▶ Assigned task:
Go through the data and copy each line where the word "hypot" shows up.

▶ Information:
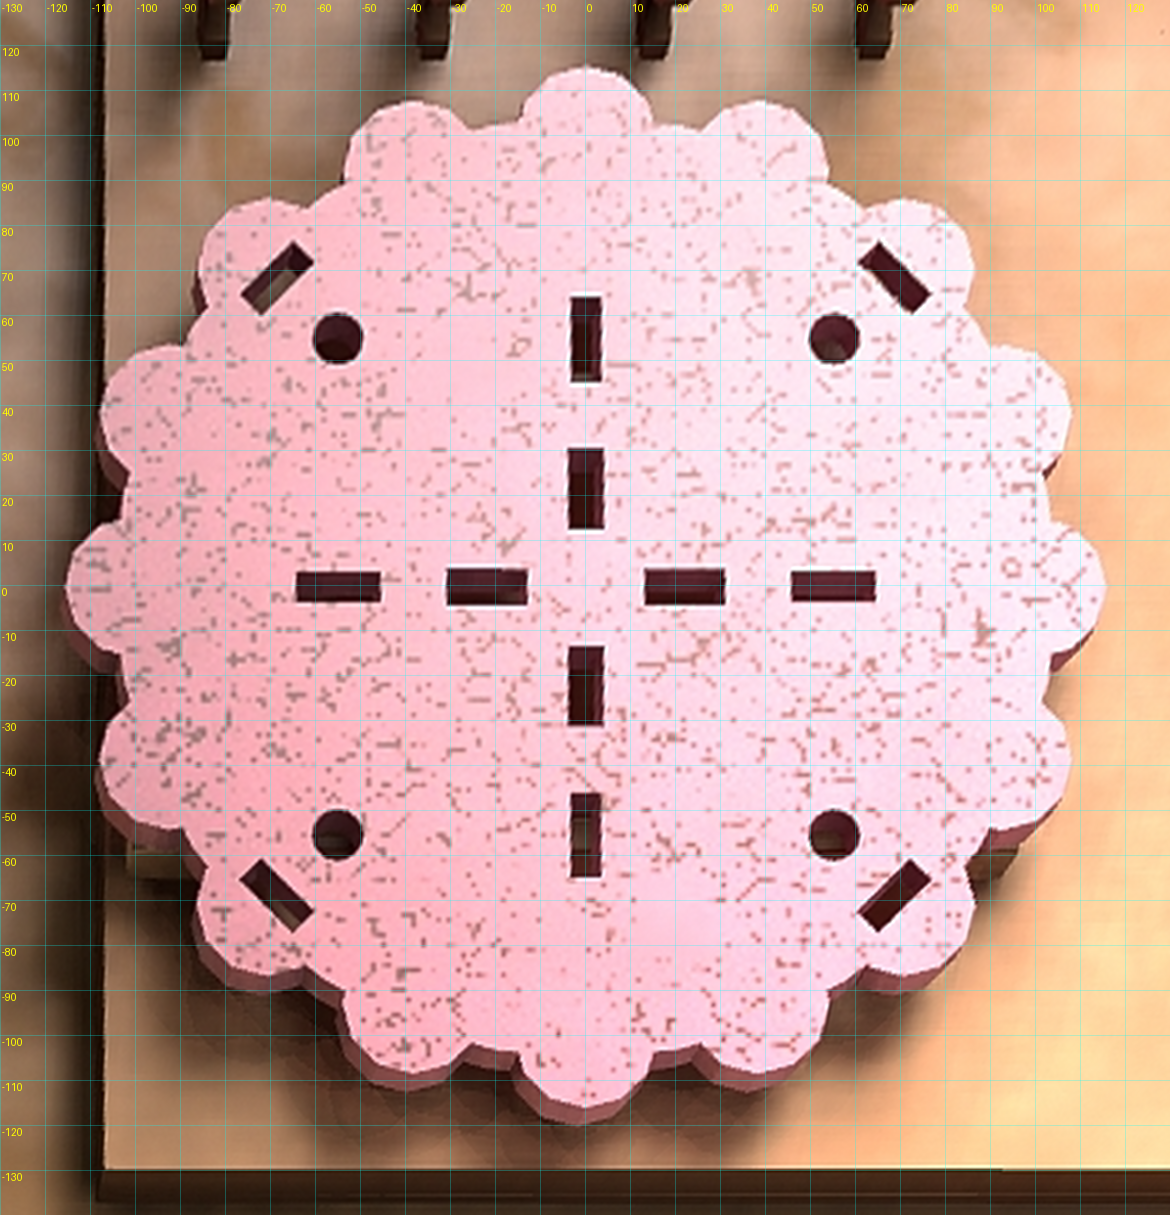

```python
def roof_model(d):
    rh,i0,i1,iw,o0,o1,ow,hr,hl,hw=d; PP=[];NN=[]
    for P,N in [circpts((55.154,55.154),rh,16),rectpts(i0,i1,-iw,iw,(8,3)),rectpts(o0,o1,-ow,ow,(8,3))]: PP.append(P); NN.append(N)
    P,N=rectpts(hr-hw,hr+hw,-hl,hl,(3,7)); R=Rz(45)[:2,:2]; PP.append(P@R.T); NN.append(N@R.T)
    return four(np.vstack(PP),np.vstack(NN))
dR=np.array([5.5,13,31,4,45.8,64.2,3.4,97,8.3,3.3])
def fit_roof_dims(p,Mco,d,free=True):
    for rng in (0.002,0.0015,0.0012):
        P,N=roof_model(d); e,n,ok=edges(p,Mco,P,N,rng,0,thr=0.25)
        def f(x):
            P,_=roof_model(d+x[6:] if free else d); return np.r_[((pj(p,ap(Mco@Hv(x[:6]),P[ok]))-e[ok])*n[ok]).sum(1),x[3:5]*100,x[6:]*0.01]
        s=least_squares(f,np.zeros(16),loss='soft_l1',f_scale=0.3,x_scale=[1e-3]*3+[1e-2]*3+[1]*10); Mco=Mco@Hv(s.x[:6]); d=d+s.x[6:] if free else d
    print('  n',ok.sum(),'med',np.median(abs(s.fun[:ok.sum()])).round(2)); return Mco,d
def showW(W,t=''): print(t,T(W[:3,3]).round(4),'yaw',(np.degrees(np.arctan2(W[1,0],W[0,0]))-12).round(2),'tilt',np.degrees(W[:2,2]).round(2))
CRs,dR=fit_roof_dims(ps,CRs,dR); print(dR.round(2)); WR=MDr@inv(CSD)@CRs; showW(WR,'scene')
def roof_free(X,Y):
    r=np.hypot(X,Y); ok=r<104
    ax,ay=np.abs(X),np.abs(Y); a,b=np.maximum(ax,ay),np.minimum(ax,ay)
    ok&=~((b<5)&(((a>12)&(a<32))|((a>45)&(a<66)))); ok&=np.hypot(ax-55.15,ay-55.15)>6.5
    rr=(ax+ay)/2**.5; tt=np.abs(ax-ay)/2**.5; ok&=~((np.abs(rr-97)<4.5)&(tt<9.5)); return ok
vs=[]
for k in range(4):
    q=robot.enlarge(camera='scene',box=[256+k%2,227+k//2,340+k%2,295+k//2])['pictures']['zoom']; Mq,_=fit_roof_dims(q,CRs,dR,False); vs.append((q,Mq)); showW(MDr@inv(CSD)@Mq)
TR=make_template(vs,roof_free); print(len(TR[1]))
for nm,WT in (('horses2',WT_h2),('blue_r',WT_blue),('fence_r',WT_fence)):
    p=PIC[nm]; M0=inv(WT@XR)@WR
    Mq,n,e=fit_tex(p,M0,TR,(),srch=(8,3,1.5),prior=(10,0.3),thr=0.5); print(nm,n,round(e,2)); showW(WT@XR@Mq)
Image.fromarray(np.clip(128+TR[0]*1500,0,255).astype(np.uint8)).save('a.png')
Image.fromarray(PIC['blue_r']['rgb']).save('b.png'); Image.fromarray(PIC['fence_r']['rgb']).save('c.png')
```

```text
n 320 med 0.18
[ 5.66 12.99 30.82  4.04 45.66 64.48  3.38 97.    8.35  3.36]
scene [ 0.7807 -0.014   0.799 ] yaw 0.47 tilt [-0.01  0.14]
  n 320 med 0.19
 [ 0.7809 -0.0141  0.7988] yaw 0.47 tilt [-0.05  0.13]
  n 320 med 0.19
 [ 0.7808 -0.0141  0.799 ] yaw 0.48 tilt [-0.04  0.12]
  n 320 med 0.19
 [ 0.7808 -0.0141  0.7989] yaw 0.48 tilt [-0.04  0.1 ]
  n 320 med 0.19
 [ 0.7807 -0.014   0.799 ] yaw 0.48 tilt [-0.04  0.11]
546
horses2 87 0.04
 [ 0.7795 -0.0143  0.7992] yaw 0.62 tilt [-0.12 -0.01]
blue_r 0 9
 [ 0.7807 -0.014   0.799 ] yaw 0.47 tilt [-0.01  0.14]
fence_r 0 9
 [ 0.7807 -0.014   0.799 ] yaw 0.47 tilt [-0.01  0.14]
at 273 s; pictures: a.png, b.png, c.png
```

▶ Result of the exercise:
    r=np.hypot(X,Y); ok=r<104
    ok&=~((b<5)&(((a>12)&(a<32))|((a>45)&(a<66)))); ok&=np.hypot(ax-55.15,ay-55.15)>6.5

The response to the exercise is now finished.